We accept the challenge. On the specific recommendation, we accept that you do not have information on the top line of your capital budget, but what we asked for was an indicative profile. Beyond the information to which you have already referred, which is in the public domain, the Government must, for planning purposes, have more information than is published. Is that the case?

The Government will have further detail that underpins the material that has been published.

I remind the committee that we have a very heavy agenda. I am anxious that committee members ask the questions that they want to ask, but please make them snappy.

Derek Brownlee:

What I am asking about is material to one of the most significant areas of discussion about this year's budget. The committee made a unanimous recommendation about this information. It seems to me that the response from the Government is in effect, "You're not getting any more than what we choose to publish." That does not seem to me to be how a Government should respond to a committee of the Parliament.

John Swinney:

If Mr Brownlee has taken my remarks in that fashion, I assure him that that was not the intention behind my explanation. I hear the convener's strictures about the ground that we have to cover today, but I was simply making the point that we have set out a 10-year infrastructure investment plan, which is a published document. At the start of a spending review, we set out our three-year horizon on capital expenditure with the projects contained in it. We have to revise that, as we have had to do during this spending review, because of external changes. In addition to that, we report on our performance in delivering against those capital budgets. That is a pretty substantial amount of information to put into the public domain. If the committee wishes us to put information beyond that into the public domain, I will certainly consider doing so. However, I would not want the committee to take from what I have said that I have any unwillingness to share information. What I am saying is that we have taken a considered view about what is available. I certainly consider that that gives a pretty broad understanding of the Government's capital priorities.

David Whitton (Strathkelvin and Bearsden) (Lab):

Given that we are talking about the Government's capital priorities, I point out that, in the stage 1 debate, mention was made of the amount of slippage that there is in a number of major capital projects. Is the cabinet secretary giving any consideration to lodging an amendment at stage 3 that would put the Glasgow airport rail link back into the capital programme?
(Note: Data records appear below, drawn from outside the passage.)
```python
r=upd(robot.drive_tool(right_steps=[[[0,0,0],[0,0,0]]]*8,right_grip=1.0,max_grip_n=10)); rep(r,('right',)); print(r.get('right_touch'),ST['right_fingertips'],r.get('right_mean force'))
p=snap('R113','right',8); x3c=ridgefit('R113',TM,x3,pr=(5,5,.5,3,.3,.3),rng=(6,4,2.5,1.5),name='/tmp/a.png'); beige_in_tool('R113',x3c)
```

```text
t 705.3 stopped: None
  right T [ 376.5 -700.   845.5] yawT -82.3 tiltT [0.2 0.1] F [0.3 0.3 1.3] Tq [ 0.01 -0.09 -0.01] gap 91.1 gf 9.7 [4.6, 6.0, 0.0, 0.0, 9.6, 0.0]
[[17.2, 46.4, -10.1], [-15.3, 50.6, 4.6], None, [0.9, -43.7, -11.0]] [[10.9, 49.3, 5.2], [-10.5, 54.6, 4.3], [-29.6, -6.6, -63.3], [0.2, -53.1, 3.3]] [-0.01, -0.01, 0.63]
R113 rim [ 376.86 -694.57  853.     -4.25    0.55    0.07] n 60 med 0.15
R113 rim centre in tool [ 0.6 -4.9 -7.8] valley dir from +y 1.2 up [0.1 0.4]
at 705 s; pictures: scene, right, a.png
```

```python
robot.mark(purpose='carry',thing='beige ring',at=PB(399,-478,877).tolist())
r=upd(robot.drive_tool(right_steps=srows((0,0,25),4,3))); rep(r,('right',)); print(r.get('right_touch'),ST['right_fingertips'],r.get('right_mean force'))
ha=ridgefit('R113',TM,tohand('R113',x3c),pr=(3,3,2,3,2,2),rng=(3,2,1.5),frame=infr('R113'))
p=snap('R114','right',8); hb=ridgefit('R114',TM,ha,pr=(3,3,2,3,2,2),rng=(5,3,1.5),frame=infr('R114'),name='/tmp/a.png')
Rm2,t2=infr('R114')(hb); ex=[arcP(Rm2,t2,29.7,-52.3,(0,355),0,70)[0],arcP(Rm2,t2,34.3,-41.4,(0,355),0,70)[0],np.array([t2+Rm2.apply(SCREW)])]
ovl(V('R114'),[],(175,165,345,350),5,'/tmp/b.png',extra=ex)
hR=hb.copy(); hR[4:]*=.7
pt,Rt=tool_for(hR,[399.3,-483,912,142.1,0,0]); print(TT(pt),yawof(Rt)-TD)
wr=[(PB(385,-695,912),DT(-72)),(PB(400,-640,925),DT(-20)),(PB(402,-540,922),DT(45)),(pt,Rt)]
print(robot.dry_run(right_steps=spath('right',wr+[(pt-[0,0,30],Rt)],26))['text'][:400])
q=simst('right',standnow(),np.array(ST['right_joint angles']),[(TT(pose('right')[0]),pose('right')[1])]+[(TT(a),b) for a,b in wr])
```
I certainly do not have any plans to do that.

David Whitton:

You also said to Mr Brownlee that you are currently considering how you will reply to the letter from the various spokespeople. Even if that were to show that there was a fair amount of slippage, as far as you are concerned, GARL is not going to be in the 2010-11 budget.

John Swinney:

As Mr Whitton knows, I have made no provision in the 2010-11 budget for the Glasgow airport rail link. My reasons for doing that are to do with the fact that it is abundantly clear that the one matter about which I am certain is that the budget will not be larger in 2011-12 than it is in 2010-11.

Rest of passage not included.